Na última seção deste livro discutirei se é possível recuperar a clara visão da mulher como uma torre com muitas janelas, o fixo e eterno feminino donde partiram seus filhos, os

especialistas; se é possível preservar a tradição de algo central, mais humano que a democracia e mais prático que a política; em suma, se é possível restabelecer a família,

livrando-a do imundo cinismo e da crueldade da era comercial. Enquanto isso, porém, não me venham falar das pobres fabricantes de correntes de Cradley Heath. Sei tudo sobre elas e sobre o que fazem. Comprometeram-se com uma indústria muito comum e florescente nos dias atuais: estão fazendo cadeias.

33 Broad arrow (“flecha larga”) ou crow’s foot (“pé de corvo”) foi um símbolo usado por muitos anos pelo governo britânico para marcar suas propriedades, em especial as ligadas ao exército real britânico. Foi também por algum tempo estampada em uniformes de prisioneiros.

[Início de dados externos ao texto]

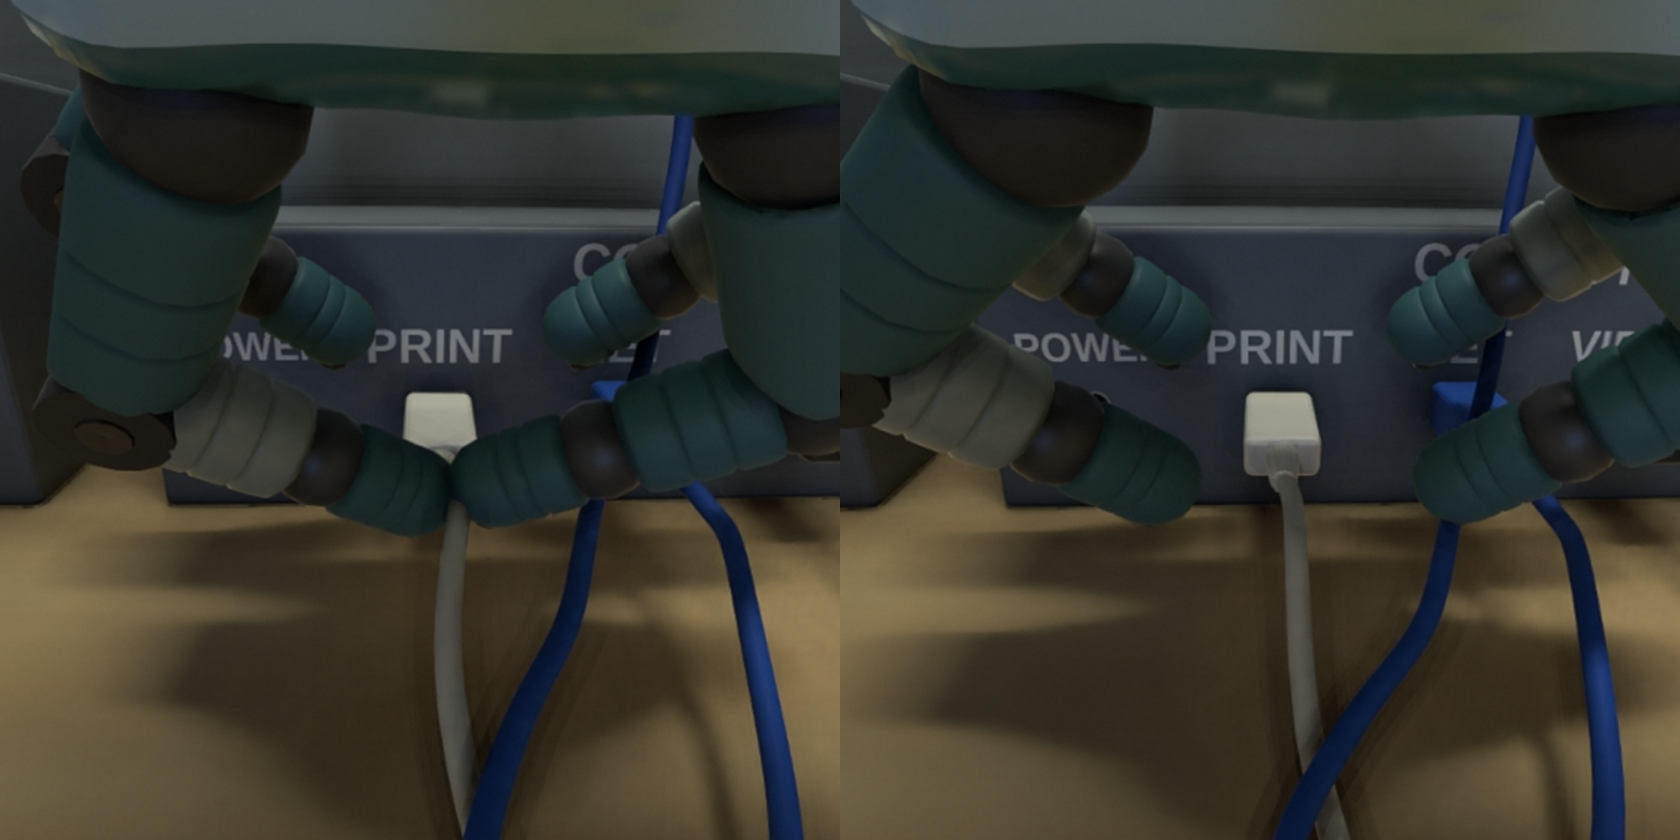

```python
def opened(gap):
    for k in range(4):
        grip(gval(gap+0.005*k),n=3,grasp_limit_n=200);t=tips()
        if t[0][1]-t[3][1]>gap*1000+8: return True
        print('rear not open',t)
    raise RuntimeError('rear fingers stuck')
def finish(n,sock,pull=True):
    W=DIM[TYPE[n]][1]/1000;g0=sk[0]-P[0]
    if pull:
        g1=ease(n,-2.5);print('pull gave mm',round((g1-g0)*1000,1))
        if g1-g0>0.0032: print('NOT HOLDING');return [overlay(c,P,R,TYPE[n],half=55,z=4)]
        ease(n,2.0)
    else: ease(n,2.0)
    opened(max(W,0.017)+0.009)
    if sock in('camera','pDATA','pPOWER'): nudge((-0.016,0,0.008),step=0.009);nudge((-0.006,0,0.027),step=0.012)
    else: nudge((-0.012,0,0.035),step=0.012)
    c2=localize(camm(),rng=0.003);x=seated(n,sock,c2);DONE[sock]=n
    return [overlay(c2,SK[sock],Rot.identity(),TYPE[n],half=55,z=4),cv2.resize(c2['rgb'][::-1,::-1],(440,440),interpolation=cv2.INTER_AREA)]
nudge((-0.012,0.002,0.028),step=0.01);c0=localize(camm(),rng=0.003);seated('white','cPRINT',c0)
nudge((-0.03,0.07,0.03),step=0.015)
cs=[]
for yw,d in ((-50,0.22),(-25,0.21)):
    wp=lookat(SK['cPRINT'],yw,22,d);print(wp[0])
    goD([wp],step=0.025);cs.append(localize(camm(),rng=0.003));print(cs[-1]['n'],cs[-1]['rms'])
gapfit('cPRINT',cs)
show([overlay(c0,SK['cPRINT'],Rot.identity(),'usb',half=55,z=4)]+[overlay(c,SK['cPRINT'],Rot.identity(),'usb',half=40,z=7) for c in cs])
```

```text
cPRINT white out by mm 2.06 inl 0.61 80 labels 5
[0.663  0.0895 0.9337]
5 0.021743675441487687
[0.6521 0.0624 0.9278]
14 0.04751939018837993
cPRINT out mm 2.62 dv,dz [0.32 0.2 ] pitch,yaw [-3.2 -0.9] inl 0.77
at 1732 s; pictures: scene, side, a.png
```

34 O autor faz referência à cantiga de roda britância Sing a Song of Sixpence, que tem como uma de suas estrofes a seguinte: “The king was in his counting house, / counting out his money; / The queen was in the parlour, / eating bread and honey.”

35 Emmeline Pankhurst (1858-1928) foi uma das primeiras sufragistas inglesas. Em 1889, com o auxílio do marido, fundou a Women’s Franchise League e, em 1903, com outras 5 mulheres, fundou a Women’s Social and Political Union.

36 A senhora Caudle é a protagonista de Mrs. Caudle Curtain Lectures, do dramaturgo inglês Douglas Jerrold. O livro traz uma série de “conferências” caseiras em que a a senhora Caudle repreende seu marido pelos mais diversos motivos.

37 A flor-de-lis foi usada tradicionalmente pelos franceses para marcar a ferro os criminosos. Os ingleses deram ao símbolo da broad arrow (“flecha larga”) ou crow’s feet (“pé-de-corvo”) fim semelhante: com ele marcavam o uniforme de prisioneiros desde 1870.